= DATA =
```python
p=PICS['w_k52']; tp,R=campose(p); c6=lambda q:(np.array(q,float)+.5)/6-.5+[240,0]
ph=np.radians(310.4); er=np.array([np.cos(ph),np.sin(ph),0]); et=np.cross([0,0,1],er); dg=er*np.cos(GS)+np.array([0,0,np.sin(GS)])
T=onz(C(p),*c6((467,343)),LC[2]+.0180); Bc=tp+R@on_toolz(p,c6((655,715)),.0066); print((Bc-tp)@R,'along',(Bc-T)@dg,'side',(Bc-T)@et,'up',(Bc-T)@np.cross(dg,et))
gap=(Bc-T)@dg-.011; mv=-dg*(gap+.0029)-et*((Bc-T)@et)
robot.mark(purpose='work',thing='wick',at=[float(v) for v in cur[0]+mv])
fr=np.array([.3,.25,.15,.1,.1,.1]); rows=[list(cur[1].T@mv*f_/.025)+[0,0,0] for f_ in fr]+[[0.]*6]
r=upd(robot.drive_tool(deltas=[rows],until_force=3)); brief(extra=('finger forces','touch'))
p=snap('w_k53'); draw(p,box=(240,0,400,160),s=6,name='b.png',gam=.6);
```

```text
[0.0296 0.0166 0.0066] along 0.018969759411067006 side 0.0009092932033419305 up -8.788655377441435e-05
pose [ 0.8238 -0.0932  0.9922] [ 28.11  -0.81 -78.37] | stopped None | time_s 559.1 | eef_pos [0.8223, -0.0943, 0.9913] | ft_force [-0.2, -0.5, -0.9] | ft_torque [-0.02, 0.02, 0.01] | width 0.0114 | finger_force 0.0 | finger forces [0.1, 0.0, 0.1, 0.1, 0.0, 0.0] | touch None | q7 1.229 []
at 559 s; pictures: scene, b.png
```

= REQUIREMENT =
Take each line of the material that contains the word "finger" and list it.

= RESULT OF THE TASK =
r=upd(robot.drive_tool(deltas=[rows],until_force=3)); brief(extra=('finger forces','touch'))
pose [ 0.8238 -0.0932  0.9922] [ 28.11  -0.81 -78.37] | stopped None | time_s 559.1 | eef_pos [0.8223, -0.0943, 0.9913] | ft_force [-0.2, -0.5, -0.9] | ft_torque [-0.02, 0.02, 0.01] | width 0.0114 | finger_force 0.0 | finger forces [0.1, 0.0, 0.1, 0.1, 0.0, 0.0] | touch None | q7 1.229 []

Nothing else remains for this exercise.